Gustav Adolph Lammers (26 May 1802 – 2 May 1878) was a Norwegian priest, architect, artist and member of parliament. He founded the country's first dissenter congregation, the first church to officially break away from the Church of Norway.

==Biography==
Lammers was born in Copenhagen, Denmark. He was the son of Ernst Anton Henrik Lammers (1770–1847) and Seriane Magdalena Hagen (1773–1843). His father was a Generalmajor. From 1818, he was a student of Hans Linstow at the State Craft and Art Industry School (Statens håndverks- og kunstindustriskole) in Christiania (now Oslo), Norway, which he combined with studies in theology. He took his examen artium in 1821 and earned his cand. theol. at the University of Christiania in 1825.

He was a priest at the Hospital Church in Trondheim from 1827 to 1835, during which time he was influenced by pietist and Moravian views and came to know Bishop Peder Olivarius Bugge.

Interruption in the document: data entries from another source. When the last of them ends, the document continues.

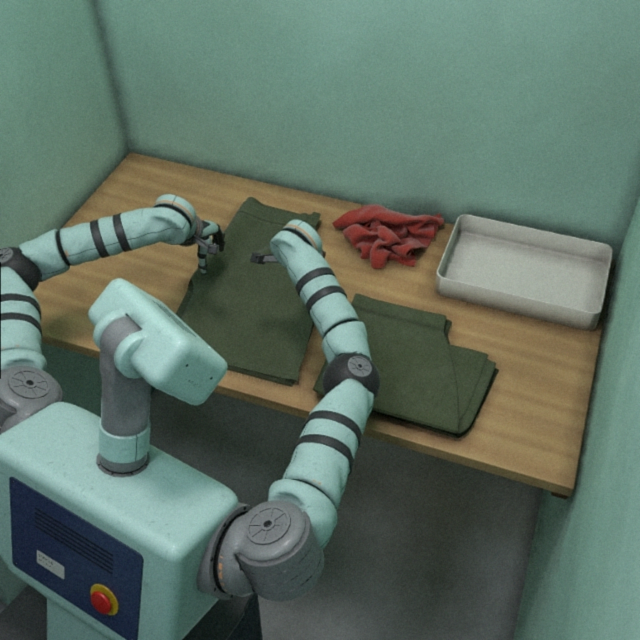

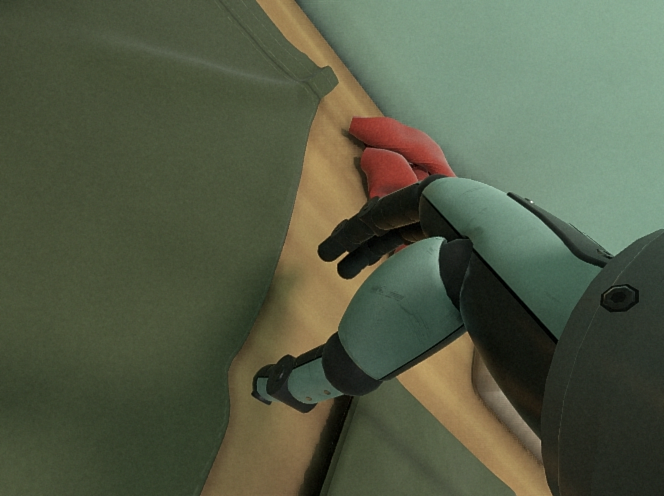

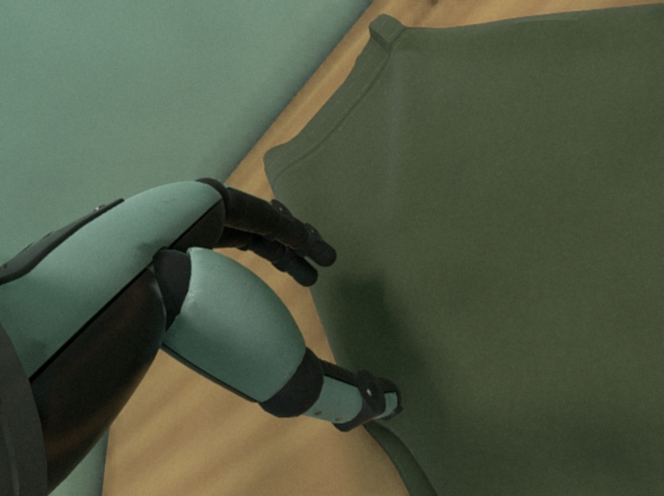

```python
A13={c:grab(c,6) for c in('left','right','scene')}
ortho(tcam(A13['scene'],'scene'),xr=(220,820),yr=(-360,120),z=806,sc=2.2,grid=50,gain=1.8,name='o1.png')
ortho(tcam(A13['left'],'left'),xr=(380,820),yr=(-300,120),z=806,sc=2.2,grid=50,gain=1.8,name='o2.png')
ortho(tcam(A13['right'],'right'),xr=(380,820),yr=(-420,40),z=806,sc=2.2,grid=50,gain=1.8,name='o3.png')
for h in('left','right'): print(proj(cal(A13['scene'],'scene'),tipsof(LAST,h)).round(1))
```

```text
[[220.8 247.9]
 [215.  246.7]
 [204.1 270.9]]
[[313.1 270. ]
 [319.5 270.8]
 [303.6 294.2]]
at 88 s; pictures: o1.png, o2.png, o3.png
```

Lammers was then appointed parish priest in Bamble Municipality. From 1839 to 1844, he was the parliamentary representative at the Storting for the County of Bratsberg (now Telemark). He served as the architect of the newly constructed Bamble Church which was built in 1845 in Gothic revival style. He also designed Hisøy Church in Arendal Municipality (1846–1849), Tanum Church in Larvik Municipality (1848–1850) and a chapel in Skien (1850). Additionally he designed altarpieces for a number of churches including Bakke Church in Trondheim (1833), Bamble Church (1845), Fiskum Church in Øvre Eiker Municipality (1866) and Bø Church in Telemark (1866).

While studying in Germany, Lammers had a religious experience. Upon returning to Norway, he came into contact with a like-minded family focusing on prayer and the reading of the scriptures.

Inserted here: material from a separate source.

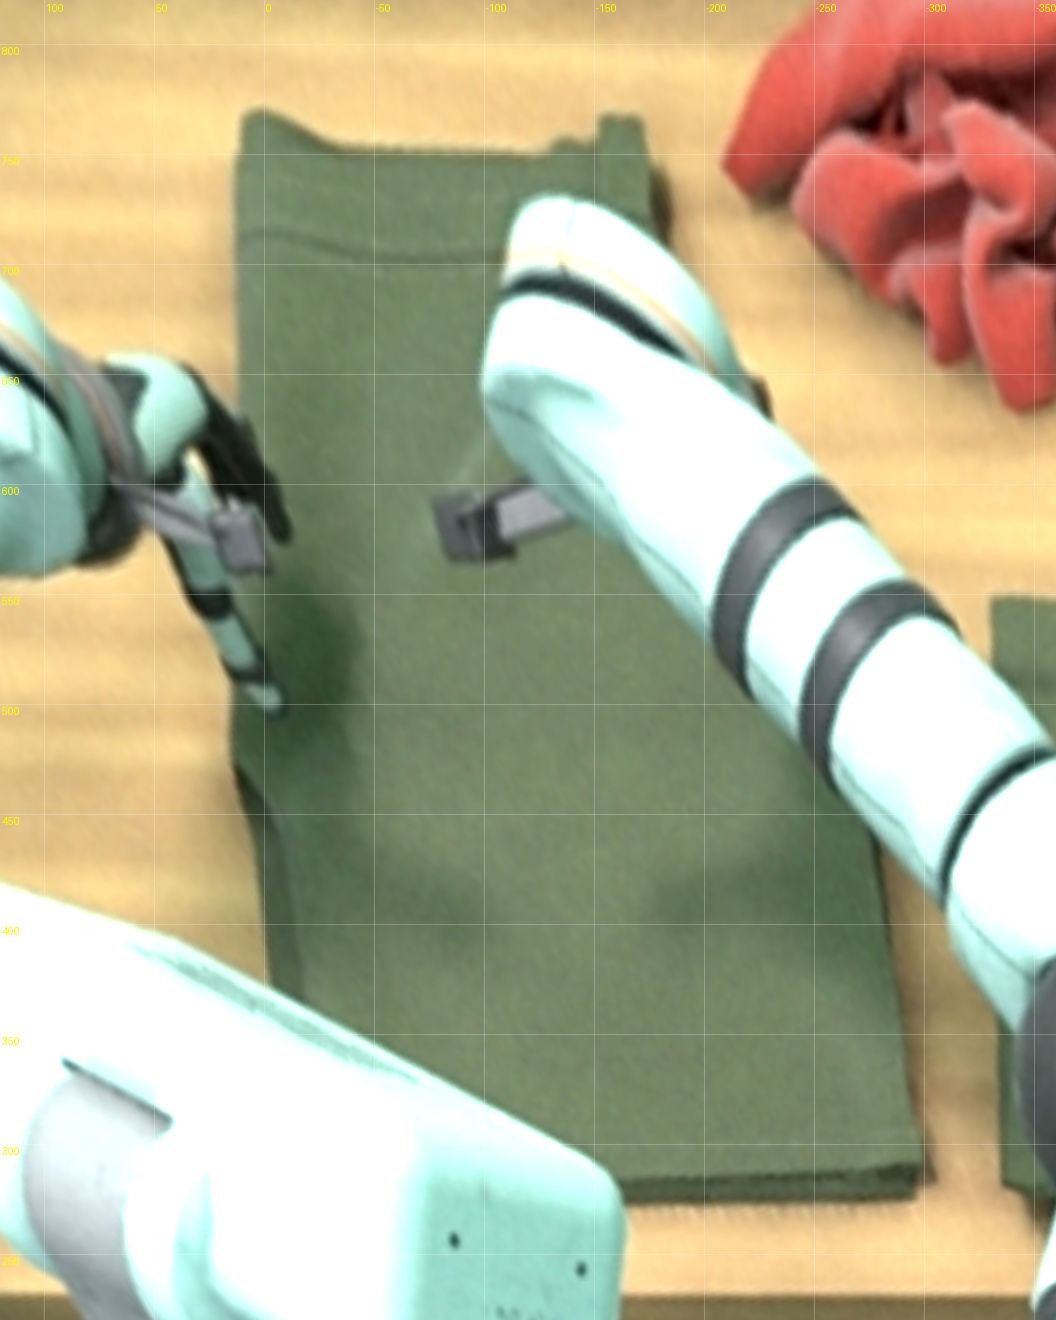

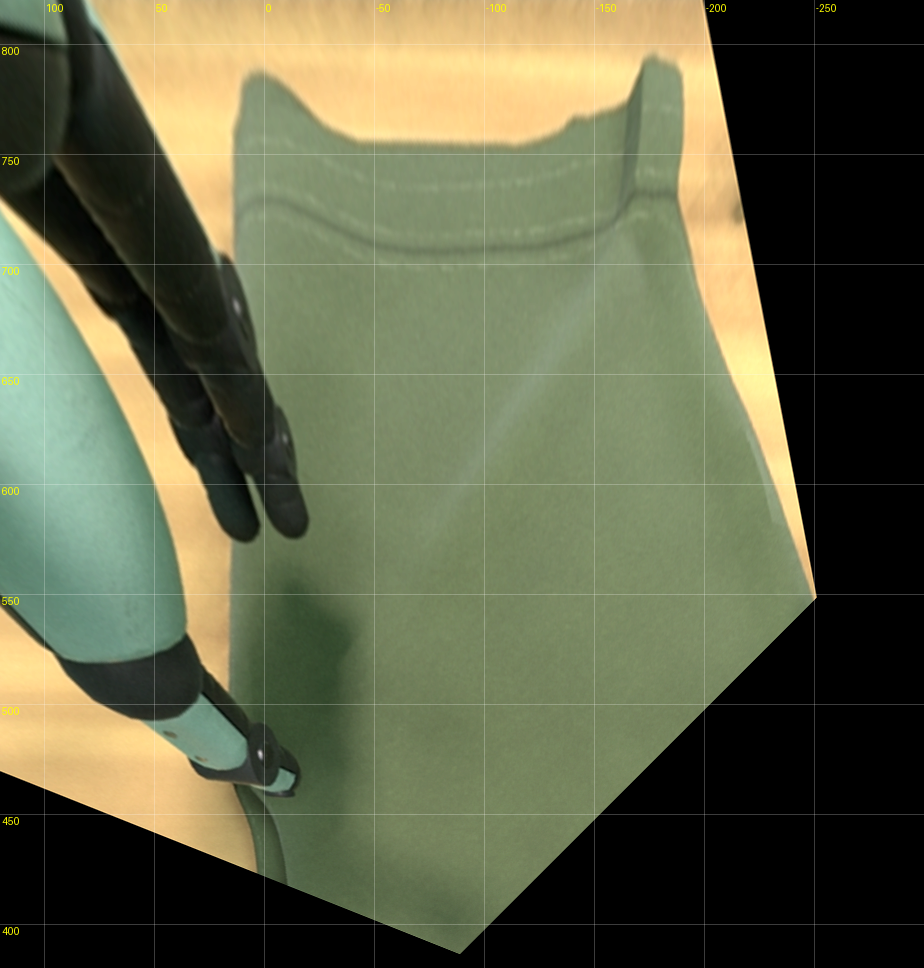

In 1845, the Dissenter Act was passed, allowing Christian church gatherings for services other than those of the Church of Norway. Lammers was ordained head minister (sogneprest) of Christians Church in Skien, but left the Church of Norway in July 1856. Andreas Hauge, son of the more well-known Hans Nielsen Hauge, then took over as head minister in Skien. Lammers then started Den frie apostolisk-christelige Menighed ('the Free Apostolic Christian Congregation'), the first dissenter congregation to break with the Church of Norway. The same year, he also published Forsvar for den frie apostolisk christelige Menighed og dens Forfatnings Grundtræk ('Defense of the Free Apostolic Christian Congregation and its ). Within several years, there were Lammers free churches and groups in some twenty locations in the country. After members of the new congregation began to practice rebaptism, Lammers returned to the state church in 1860. The congregation was dissolved in 1874.

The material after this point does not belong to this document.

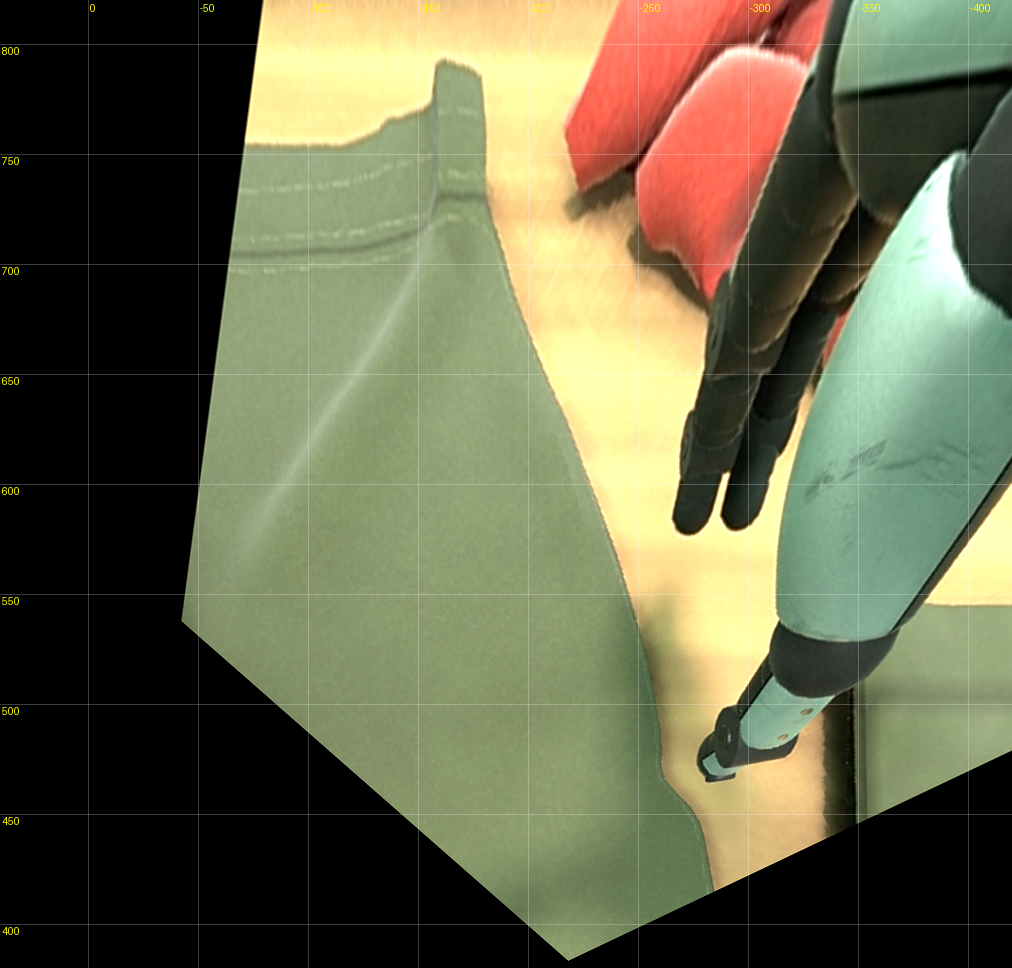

Artistic interests took a greater place in Lammer's life after this. He also published several collections of hymns, including Christelig Psalmebog (Skien, 1852). He is buried at Lie Cemetery in Skien.

==Personal life==
In 1829, he married Henriette Nicoline Rode (1810–1898), daughter of military officer Hans Henrik Rode. Lammers was the uncle of singer Thorvald Lammers.

== Influence ==
The Mission Covenant Church of Norway considers Lammers one of its founders. Lammers was noted by Henrik Ibsen as an influence for the character of Brand in the play of the same name.